Kamis, 06 Februari 2014

"Terimakasih, Ibu" Film Pendek Menyayat Hati yang Diperankan oleh Mawar Diah Pratiwi

Masih seputar nonton film pendek di acara "SCREENING FILM FAKULTAS PENDIDIKAN BAHASA DAN SENI" yang diselenggarakan oleh HIMASRA (Himpunan Mahasiswa Seni Rupa UPI), tapi kali ini saya tidak akan membahas film pendek dari jurusan Bahasa Daerah (basa Sunda) UPI featuring Tarucing Garing seperti pada postingan sebelumnya. Pada catatan ini saya akan menceritakan film pendek dari anak Seni Rupa FPBS UPI, kalau tidak salah judulnya "TERIMAKASIH, IBU". Pemeran dalam film tersebut di antaranya Mawar Diah Pratiwi memerankan tokoh ibu, Sarah (temennya Mawar) memerankan tokoh anak/ade, dan seorang mahasiswa (yang pasti anak Seni Rupa juga, tapi saya lupa namanya) berperan sebagai bapak.
***

Langsung ke inti cerita ya...
Film pendek tersebut menceritakan sebuah keluarga sederhana, atau mungkin bisa dikatakan kurang berada. Diperlihatkanlah si ade yang sedang tidur-tiduran di lantai ditemani beberapa helai kertas hvs dan pensil warna. Si ade menggambar mobil.
Ada adegan di mana si ibu bertanya, "cita-cita ade apa?".
Si ade menjawab, "brem...brem..." sambil mengangkat nganhlat pensil warnanya. Si ibu menafsirkan cita-cita anaknya ingin menjadi pilot, tapi ternyata bukan, terlihat dari ekspresi ketidak-setujuan si ade terhadap kata-kata ibunya.

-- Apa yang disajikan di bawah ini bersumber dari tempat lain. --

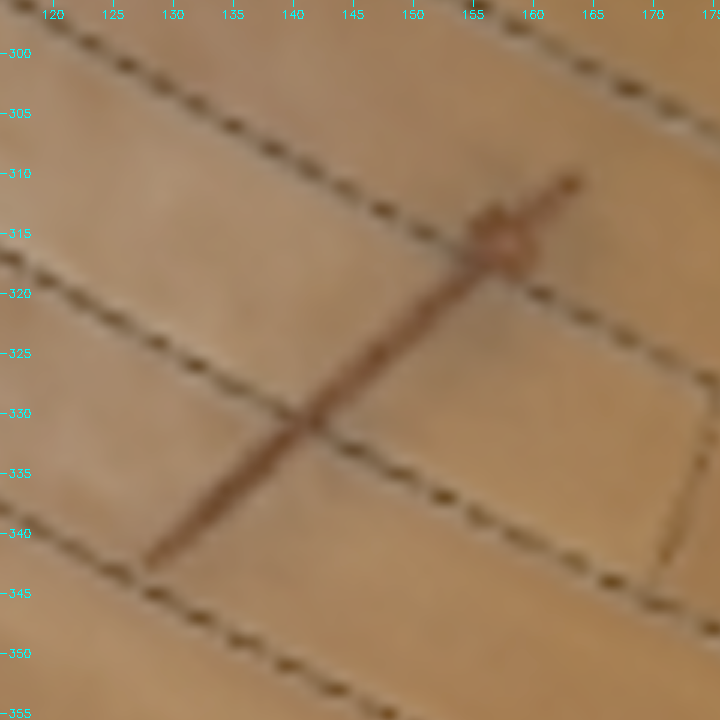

Sampai suatu adegan dan obrolan, diceritakanlah bahwa si ade itu menderita suatu penyakit. Si ibu dan si Bapa mengobrol, berbicara tentang beberapa kebutuhan mereka. Berbicara tentang uang dan penghasilan si bapa. Salah satu kebutuhan yang diceritakan adalah kebutuhan akan uang untuk berobat dan terapi putri mereka. Si ibu sempat membahas tentang uang penghasilan si bapa yang diprioritaskan untuk hal apa dulu, apakah untuk kontrakan rumah atau pengobatan.

Di bagian penutup, tampil lah si bapa saja, namun terdengar si ibu berbicara, "Pa, nanti bilang aja kalo punya ibu masih bagus."
Si ayah menjawab, "Apanya Bu yang masih bagus?"
Lalu si ibu menjawab, "Bilang saja masih bagus. Bilang saja ginjal Ibu masih bagus."

Ternyata untuk menutupi kebutuhan berobat dan terapi putrinya, si Ibu rela menjual ginjalnya.
***

Film yang sangat sedih.
***

Ada beberapa hal dalam penulisan hasil apresiasi saya di atas yang saya tanyakan langsung kepada Mawar. Soalnya waktu pemutara film tersebut situasi dan kondisi tidak begitu kondusif untuk menonton secara serius.